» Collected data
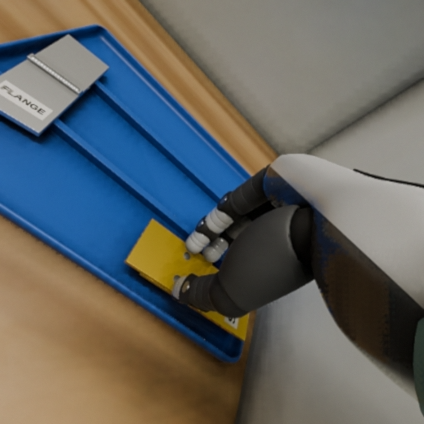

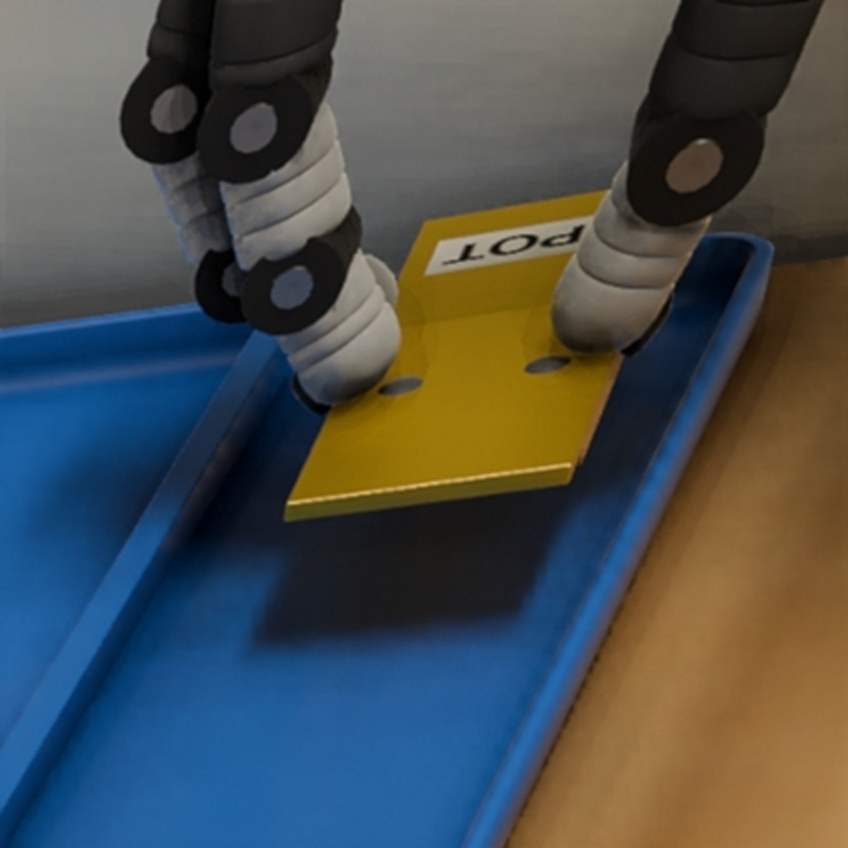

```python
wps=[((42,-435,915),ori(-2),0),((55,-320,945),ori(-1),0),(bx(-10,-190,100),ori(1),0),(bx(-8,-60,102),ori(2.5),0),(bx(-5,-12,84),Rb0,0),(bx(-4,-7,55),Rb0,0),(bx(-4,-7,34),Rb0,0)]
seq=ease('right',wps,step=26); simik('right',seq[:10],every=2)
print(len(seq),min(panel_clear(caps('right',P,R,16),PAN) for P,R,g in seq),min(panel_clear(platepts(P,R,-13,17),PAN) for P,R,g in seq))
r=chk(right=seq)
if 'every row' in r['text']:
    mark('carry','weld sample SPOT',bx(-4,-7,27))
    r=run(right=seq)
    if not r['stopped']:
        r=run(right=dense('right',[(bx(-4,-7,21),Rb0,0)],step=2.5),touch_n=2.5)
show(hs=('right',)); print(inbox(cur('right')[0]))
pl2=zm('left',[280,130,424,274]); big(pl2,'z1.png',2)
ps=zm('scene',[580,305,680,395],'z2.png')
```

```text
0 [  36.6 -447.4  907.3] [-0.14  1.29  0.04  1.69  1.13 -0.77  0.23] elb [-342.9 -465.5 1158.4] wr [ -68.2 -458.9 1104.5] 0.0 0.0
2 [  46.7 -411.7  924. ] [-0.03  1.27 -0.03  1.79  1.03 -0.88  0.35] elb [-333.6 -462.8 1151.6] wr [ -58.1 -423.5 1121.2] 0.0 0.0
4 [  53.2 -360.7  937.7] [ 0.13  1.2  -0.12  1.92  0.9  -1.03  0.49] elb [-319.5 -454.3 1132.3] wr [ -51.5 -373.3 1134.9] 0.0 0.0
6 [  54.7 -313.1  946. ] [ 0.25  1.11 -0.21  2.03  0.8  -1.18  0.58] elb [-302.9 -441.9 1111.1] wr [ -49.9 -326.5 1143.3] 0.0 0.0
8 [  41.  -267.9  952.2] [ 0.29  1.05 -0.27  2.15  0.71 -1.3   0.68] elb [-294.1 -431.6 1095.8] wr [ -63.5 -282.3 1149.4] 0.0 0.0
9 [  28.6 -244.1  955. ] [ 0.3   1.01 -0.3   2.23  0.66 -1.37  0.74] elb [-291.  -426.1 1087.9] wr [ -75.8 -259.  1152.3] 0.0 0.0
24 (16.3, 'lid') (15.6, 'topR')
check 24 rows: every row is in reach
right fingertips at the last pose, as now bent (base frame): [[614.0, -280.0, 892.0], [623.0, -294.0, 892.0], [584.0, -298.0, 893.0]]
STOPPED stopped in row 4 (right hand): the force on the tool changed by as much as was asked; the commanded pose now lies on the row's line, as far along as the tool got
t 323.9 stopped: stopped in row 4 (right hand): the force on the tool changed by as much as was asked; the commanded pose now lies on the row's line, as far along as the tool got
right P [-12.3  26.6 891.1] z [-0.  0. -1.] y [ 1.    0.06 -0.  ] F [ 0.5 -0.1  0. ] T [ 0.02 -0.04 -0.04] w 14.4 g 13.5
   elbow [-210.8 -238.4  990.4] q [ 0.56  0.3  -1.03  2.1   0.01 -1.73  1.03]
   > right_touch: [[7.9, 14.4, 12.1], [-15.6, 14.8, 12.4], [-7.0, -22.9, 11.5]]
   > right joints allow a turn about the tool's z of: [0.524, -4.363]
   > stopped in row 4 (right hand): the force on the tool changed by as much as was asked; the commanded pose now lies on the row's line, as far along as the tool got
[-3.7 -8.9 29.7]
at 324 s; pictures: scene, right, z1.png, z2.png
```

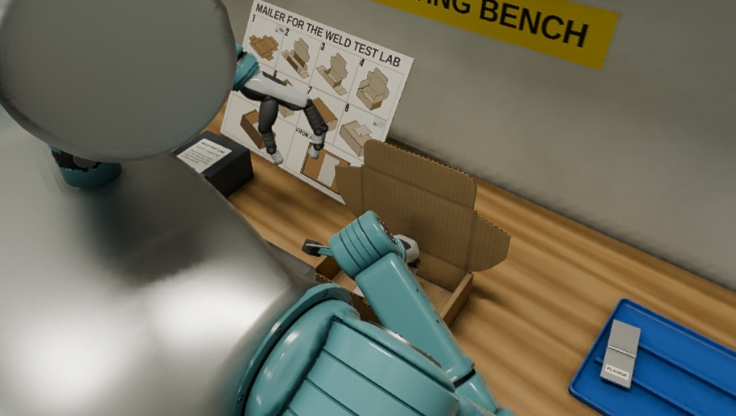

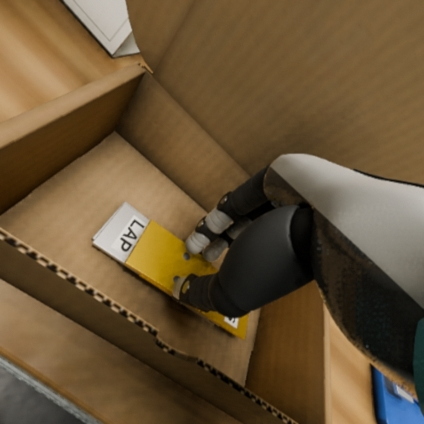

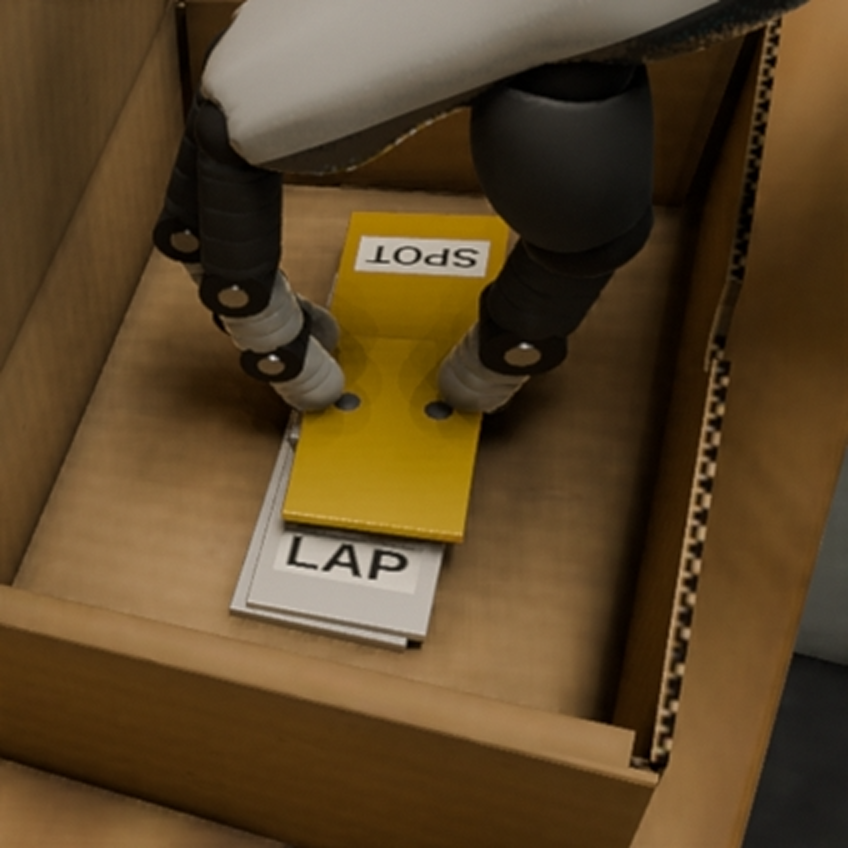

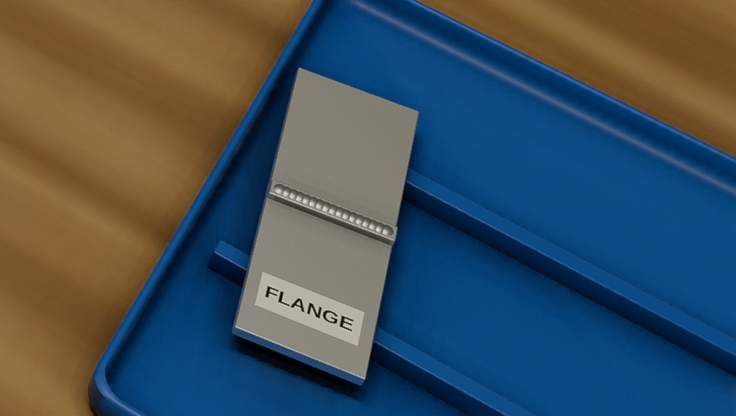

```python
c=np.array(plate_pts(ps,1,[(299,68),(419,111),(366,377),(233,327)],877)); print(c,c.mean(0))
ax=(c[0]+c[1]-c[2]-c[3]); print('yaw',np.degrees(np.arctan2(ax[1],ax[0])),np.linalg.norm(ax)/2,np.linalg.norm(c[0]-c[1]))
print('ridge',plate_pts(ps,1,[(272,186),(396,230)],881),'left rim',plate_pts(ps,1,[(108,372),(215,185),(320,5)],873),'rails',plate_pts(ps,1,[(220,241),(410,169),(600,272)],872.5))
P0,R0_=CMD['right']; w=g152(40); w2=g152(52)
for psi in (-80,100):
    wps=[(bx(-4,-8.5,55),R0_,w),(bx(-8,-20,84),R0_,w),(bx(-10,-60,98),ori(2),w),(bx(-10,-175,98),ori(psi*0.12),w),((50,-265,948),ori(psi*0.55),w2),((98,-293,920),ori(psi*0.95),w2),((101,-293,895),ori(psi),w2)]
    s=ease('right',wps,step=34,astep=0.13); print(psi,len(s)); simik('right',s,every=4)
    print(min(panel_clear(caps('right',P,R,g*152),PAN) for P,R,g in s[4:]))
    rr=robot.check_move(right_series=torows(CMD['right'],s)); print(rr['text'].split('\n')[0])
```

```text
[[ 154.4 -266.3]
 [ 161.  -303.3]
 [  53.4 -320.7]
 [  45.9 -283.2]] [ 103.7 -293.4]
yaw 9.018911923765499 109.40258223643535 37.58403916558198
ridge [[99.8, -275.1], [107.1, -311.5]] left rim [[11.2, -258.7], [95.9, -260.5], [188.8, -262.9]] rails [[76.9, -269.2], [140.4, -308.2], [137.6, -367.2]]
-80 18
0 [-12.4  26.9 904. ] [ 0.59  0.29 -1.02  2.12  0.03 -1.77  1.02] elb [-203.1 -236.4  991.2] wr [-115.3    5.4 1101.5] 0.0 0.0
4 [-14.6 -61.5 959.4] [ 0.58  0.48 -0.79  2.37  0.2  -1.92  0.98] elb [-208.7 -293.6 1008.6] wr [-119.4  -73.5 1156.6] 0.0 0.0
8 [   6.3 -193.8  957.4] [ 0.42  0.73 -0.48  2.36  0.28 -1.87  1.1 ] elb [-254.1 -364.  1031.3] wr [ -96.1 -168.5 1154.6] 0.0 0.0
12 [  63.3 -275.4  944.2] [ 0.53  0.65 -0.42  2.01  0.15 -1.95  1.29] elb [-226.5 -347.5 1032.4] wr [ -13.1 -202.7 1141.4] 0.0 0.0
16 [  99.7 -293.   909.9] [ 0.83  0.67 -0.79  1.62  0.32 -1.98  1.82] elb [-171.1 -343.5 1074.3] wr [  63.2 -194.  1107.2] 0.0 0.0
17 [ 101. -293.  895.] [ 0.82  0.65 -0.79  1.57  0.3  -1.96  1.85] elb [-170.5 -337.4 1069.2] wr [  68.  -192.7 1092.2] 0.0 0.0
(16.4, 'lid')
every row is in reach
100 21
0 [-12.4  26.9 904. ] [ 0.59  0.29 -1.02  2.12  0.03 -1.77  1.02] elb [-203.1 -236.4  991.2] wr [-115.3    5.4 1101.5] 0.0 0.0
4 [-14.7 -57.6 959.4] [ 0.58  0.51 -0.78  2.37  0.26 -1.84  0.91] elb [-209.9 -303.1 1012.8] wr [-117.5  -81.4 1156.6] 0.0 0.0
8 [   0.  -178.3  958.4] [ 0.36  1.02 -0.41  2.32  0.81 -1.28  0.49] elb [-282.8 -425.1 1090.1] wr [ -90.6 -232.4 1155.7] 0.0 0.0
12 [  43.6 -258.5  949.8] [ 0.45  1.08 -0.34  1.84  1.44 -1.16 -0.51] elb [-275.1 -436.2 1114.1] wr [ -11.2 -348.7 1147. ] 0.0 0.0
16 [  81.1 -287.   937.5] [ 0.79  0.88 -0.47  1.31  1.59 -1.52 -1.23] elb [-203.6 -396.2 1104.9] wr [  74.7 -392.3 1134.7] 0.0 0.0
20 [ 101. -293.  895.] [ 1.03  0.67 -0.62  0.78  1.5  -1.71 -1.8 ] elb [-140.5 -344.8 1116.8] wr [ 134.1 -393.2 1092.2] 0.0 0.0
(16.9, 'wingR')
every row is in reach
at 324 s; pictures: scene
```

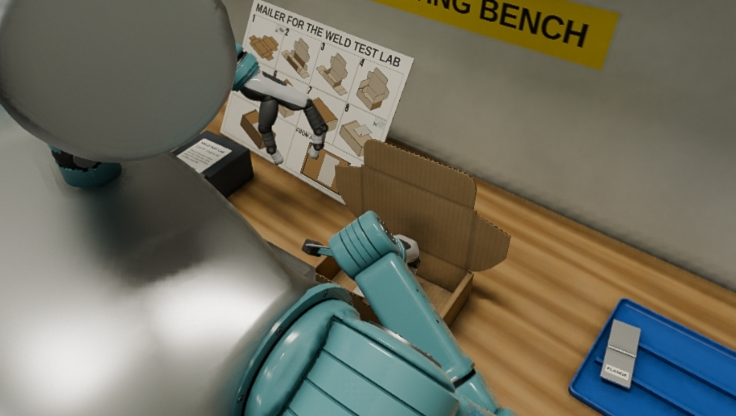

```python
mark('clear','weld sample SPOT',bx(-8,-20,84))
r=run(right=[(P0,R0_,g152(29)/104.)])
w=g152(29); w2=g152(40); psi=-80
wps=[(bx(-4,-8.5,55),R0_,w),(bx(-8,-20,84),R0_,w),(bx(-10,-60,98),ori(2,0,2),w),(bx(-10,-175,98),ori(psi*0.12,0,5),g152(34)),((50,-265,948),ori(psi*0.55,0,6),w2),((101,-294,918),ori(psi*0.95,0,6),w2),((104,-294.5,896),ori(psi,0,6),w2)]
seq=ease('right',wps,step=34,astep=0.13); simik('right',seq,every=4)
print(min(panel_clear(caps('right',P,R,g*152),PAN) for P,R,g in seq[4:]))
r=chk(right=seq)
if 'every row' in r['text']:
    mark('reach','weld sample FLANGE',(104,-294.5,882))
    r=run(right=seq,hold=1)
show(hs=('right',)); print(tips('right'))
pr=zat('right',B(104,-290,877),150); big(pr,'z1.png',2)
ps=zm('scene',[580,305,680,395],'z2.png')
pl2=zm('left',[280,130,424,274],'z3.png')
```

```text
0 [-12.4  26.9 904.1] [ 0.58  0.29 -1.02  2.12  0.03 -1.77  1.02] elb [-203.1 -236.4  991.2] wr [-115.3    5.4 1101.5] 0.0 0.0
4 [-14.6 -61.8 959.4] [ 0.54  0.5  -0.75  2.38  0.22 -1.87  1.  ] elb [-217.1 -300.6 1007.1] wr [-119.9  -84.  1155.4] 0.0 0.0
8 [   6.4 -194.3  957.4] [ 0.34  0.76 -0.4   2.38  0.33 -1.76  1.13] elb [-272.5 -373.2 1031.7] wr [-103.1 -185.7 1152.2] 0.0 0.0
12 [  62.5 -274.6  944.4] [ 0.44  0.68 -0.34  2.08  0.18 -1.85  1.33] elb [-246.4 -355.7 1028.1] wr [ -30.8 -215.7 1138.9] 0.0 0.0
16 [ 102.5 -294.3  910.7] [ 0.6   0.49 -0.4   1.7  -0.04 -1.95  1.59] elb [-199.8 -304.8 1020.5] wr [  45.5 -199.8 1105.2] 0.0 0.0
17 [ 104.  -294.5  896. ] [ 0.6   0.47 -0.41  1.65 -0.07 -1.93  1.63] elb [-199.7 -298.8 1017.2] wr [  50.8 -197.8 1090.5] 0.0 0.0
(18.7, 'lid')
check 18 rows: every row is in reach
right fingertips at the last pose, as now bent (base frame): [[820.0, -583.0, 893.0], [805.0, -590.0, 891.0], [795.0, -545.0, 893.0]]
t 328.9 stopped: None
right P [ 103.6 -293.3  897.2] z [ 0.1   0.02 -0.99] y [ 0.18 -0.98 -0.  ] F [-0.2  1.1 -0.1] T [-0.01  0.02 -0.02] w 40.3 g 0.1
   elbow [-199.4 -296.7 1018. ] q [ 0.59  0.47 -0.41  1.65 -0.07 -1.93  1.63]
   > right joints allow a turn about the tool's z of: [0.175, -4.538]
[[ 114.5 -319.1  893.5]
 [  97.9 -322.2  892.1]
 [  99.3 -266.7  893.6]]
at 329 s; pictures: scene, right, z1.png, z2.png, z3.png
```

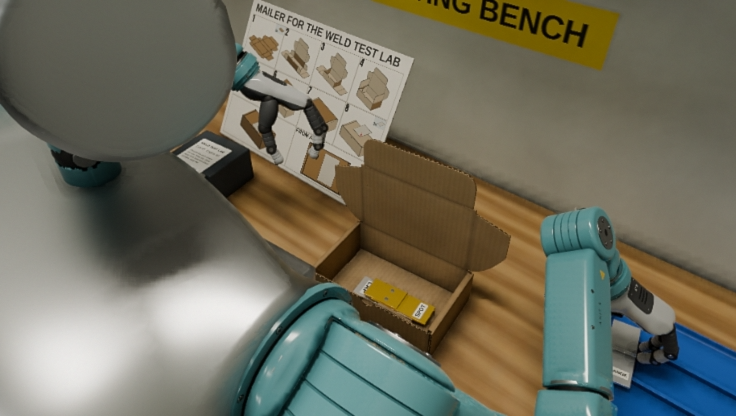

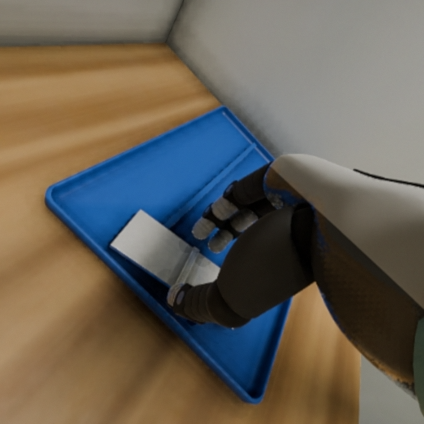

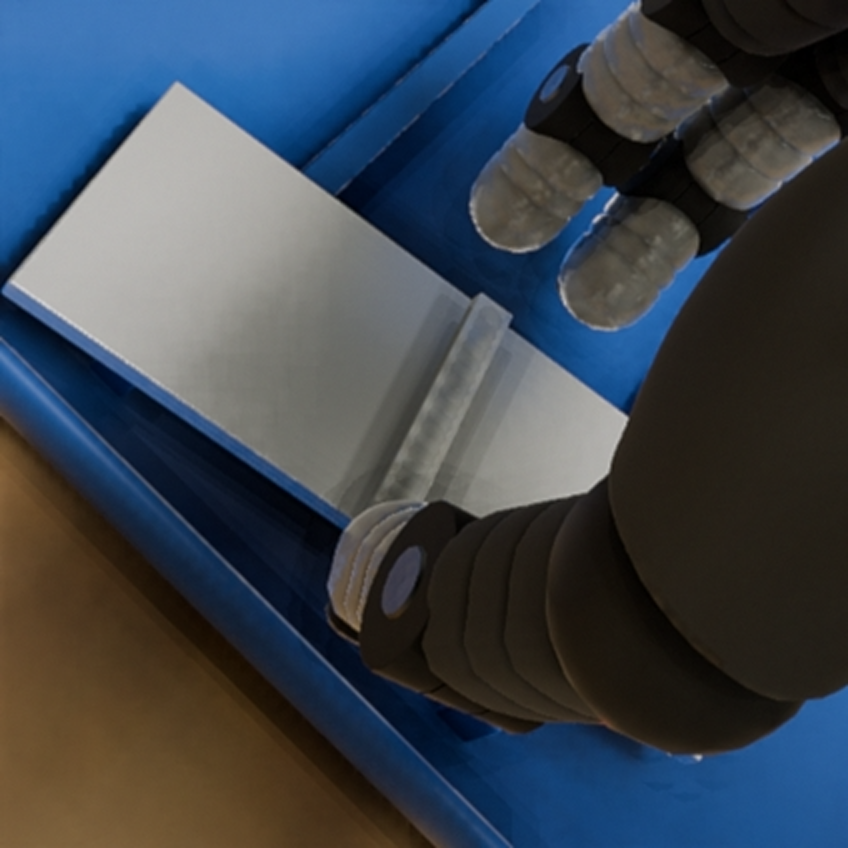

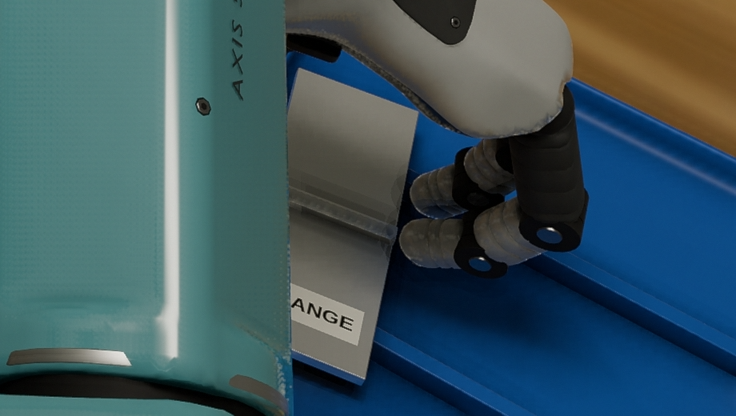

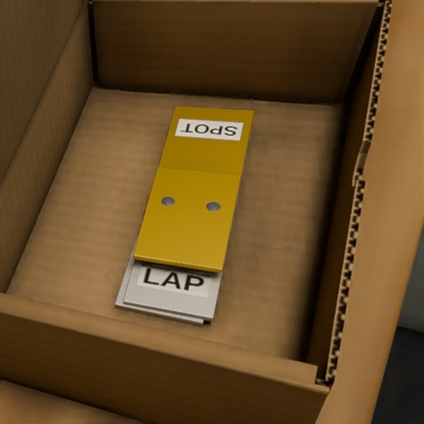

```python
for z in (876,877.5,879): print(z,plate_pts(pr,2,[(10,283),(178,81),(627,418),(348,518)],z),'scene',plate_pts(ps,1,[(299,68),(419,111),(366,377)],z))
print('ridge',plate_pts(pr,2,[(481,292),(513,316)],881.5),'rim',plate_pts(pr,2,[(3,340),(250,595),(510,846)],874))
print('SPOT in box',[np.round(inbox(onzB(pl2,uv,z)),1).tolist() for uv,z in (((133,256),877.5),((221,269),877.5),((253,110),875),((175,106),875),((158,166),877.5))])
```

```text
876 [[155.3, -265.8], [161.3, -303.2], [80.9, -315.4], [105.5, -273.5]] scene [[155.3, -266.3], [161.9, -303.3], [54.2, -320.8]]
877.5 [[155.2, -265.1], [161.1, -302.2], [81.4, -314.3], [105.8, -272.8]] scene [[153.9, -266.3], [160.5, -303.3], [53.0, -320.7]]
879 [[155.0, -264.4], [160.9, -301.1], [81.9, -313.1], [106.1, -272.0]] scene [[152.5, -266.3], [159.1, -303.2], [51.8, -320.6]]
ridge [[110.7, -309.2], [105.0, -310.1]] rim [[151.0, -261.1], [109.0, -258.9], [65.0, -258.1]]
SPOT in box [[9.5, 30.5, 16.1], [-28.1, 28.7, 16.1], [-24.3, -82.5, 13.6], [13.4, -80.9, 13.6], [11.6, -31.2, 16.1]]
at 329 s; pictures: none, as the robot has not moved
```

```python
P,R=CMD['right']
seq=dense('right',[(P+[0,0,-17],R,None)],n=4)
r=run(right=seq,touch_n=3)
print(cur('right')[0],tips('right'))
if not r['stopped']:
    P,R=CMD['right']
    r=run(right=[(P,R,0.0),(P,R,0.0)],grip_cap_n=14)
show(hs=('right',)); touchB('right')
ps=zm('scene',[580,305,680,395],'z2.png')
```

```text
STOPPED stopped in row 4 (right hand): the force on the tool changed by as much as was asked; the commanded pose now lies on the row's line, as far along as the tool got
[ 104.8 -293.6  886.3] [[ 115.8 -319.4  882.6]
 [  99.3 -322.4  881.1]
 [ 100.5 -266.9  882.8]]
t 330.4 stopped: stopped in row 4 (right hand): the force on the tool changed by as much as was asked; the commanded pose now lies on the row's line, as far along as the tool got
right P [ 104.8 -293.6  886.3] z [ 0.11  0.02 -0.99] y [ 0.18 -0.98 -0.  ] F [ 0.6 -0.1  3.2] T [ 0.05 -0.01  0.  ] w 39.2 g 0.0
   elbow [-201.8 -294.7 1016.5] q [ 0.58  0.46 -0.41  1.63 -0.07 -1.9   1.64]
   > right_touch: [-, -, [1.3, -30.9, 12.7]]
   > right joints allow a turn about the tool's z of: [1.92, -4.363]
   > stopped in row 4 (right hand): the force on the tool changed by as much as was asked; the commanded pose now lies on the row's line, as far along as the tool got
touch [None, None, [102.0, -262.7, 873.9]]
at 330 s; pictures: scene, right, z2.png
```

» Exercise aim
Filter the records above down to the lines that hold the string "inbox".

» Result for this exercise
show(hs=('right',)); print(inbox(cur('right')[0]))
print('SPOT in box',[np.round(inbox(onzB(pl2,uv,z)),1).tolist() for uv,z in (((133,256),877.5),((221,269),877.5),((253,110),875),((175,106),875),((158,166),877.5))])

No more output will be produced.